Retired Gen. William Bender, who was Air Force CIO from 2014 until 2017, said on Thursday that while the pace of IT modernization across the services may be somewhat uneven, the military is making progress toward its modernization goals.
Speaking at an event organized by the Air Force Association, Bender said the government is still years–“you pick the number”–behind some private sector organizations in network modernization, but added, “progress is being made…in the right direction.”
While modernization efforts are proceeding across all of branches of the military, “all of the services are in different places,” he said, and what constitutes progress “is being defined by the customer.” The overall modernization effort, he said, “is big and complex…and hard to do.”
The Defense Information Systems Agency, he said, “may be a little bit behind, but that’s because of the complexity” of its tasks. “It’s an evolutionary business,” he said.
Bender, who is now a senior vice president at Leidos, said the Air Force has been “doing a lot of work on software-defined networks, and network virtualization,” and is “progressing along the path to network modernization.”
Asked about the advent of “zero trust” security models, Bender said the first mission is to “make sure your data is protected and secured…It is the only asset that you own.”
“You need full understanding of data end to end, and full trust,” he said, adding, “Then you can have that conversation about AI [artificial intelligence] and how to do that.
Retired Air Force Gen.
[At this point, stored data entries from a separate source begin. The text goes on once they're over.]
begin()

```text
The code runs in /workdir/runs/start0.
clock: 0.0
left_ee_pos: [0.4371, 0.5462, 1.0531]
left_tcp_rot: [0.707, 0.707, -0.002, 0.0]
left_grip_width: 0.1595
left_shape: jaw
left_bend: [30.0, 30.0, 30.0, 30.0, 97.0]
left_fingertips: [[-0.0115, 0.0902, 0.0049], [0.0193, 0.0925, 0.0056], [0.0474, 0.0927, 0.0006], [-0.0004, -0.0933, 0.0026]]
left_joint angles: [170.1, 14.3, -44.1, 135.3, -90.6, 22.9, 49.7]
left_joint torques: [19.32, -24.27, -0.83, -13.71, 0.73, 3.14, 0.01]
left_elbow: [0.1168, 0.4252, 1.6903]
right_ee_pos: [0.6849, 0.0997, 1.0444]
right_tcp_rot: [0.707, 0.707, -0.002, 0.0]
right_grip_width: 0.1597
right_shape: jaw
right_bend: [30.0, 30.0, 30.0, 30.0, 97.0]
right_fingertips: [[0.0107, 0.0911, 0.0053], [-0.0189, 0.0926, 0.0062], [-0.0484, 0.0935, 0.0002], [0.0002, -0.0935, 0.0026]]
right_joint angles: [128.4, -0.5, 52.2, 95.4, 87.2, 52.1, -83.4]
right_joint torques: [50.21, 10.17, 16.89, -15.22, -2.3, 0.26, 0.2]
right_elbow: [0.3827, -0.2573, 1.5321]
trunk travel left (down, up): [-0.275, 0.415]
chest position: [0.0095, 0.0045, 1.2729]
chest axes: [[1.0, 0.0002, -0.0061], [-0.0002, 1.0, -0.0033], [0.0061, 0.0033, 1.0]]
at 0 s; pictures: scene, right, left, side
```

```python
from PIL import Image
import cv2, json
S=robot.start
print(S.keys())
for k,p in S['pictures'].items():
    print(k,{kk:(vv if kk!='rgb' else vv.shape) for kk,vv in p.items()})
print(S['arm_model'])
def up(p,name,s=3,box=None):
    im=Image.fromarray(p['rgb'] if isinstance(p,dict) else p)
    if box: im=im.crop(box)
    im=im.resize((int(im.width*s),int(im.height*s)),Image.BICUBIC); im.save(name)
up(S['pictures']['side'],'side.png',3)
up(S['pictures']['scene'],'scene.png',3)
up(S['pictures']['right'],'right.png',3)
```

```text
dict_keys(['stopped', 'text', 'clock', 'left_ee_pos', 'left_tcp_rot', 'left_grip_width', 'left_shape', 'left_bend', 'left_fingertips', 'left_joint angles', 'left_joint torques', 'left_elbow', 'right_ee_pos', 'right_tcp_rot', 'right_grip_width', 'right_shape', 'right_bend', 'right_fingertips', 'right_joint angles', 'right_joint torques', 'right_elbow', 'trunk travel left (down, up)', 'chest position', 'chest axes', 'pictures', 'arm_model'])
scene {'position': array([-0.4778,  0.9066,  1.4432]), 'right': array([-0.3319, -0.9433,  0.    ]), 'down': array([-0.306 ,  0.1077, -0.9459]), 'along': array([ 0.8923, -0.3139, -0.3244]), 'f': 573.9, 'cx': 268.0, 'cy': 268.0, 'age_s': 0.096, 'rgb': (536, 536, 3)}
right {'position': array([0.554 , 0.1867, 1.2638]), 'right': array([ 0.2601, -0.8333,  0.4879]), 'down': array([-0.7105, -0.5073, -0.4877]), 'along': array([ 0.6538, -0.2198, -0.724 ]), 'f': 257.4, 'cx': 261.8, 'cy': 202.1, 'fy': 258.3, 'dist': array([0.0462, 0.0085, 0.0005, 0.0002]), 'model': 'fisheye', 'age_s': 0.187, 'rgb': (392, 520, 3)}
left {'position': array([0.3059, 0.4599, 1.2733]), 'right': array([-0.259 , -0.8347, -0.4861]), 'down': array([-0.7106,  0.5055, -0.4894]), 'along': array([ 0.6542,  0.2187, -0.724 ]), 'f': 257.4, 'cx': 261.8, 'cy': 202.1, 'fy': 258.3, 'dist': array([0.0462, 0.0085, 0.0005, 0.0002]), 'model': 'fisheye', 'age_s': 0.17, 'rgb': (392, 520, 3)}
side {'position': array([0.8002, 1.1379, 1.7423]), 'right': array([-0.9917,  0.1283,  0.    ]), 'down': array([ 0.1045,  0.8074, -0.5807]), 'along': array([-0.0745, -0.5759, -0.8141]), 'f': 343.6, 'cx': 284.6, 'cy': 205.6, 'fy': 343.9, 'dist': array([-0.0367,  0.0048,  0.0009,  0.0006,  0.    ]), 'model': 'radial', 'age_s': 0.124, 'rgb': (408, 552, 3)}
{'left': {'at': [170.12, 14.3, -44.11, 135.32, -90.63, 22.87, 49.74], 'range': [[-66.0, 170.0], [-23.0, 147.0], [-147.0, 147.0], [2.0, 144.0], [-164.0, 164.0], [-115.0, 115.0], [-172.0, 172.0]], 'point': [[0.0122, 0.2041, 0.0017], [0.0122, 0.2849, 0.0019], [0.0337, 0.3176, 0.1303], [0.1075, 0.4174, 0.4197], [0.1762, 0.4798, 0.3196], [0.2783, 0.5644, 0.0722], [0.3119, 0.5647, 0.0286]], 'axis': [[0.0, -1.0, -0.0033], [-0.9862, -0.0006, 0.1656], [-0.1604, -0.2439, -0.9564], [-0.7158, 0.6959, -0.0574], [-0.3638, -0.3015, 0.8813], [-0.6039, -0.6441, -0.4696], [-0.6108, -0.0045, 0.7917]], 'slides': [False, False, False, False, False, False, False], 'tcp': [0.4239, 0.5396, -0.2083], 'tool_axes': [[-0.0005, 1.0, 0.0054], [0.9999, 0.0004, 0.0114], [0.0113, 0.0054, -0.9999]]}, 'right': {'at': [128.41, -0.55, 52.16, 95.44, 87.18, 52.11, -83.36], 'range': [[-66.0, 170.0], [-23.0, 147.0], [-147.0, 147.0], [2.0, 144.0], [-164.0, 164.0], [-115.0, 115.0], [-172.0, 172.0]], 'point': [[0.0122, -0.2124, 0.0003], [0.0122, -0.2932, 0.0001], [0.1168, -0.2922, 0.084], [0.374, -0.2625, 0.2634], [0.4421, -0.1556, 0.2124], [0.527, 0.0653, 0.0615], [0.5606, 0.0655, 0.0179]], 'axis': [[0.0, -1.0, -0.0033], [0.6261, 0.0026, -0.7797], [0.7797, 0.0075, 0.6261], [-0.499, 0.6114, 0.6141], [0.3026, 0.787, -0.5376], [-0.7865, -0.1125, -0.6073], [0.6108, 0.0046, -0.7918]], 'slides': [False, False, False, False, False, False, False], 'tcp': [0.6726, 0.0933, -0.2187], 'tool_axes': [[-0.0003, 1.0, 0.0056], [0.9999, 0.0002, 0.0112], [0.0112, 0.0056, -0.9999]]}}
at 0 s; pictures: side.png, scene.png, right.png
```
Greg Feest said at the same even that the Air Force “does networking well today, but we’ve got a long way to go.”
He pointed to future concerns about maintaining critical data flows, and said that the Air Force has long enjoyed “unrestricted flow of data,” but increasingly so do U.S. adversaries. Retired Col. Lance Spencer, now director for Air Force strategy and solutions at AT&T, said the advent of 5G wireless services will make it more difficult to deny access to data because of the higher density of 5G network infrastructure.
Derek Strausbaugh, a principal program manager at Microsoft, noted large investments by the Chinese government and industry in 5G technologies aimed at data and AI technologies. “It’s all about delivery of AI insight…If you want to be a superpower,” he said.